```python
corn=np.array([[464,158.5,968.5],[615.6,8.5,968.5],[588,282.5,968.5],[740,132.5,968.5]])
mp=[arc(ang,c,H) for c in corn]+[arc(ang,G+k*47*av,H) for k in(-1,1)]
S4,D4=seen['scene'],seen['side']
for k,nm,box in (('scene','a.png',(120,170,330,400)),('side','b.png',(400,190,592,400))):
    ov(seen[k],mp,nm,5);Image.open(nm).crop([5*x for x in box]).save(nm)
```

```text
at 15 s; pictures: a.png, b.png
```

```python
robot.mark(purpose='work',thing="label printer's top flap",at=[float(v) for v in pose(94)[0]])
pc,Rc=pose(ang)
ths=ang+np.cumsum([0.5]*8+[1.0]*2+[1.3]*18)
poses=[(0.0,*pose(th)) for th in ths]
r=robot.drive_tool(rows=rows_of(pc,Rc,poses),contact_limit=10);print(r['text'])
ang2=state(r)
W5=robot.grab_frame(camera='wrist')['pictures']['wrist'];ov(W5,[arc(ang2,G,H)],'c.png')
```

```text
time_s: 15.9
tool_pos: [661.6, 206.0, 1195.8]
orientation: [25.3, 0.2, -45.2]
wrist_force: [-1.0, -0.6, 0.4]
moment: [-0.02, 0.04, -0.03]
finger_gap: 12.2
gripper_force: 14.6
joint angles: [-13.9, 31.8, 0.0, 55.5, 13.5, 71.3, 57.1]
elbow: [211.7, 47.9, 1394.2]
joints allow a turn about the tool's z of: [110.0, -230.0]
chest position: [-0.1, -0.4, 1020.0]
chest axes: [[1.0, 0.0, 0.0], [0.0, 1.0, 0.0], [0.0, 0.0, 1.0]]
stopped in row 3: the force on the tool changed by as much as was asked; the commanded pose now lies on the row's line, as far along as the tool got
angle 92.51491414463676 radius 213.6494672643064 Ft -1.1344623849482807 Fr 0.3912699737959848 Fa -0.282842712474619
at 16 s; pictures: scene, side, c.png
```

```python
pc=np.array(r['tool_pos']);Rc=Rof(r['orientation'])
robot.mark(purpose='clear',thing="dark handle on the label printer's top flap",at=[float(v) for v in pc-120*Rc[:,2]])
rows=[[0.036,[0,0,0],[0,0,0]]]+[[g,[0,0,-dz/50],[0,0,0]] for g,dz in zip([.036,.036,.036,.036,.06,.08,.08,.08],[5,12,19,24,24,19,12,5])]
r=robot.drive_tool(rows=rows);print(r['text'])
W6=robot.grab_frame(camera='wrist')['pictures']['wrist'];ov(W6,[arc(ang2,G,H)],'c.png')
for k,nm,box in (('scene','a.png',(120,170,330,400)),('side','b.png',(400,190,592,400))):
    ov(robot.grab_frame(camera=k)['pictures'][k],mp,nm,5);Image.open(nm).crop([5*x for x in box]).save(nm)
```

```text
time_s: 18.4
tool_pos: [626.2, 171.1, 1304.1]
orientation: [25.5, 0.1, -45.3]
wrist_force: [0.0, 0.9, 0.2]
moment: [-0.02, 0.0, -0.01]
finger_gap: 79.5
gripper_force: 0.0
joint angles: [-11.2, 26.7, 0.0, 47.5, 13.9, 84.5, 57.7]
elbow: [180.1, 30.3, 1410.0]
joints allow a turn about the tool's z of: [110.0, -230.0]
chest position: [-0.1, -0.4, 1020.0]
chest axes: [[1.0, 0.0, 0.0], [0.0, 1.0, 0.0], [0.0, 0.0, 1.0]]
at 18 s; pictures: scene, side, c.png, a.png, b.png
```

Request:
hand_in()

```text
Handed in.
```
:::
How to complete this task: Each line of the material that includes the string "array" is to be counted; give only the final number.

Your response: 2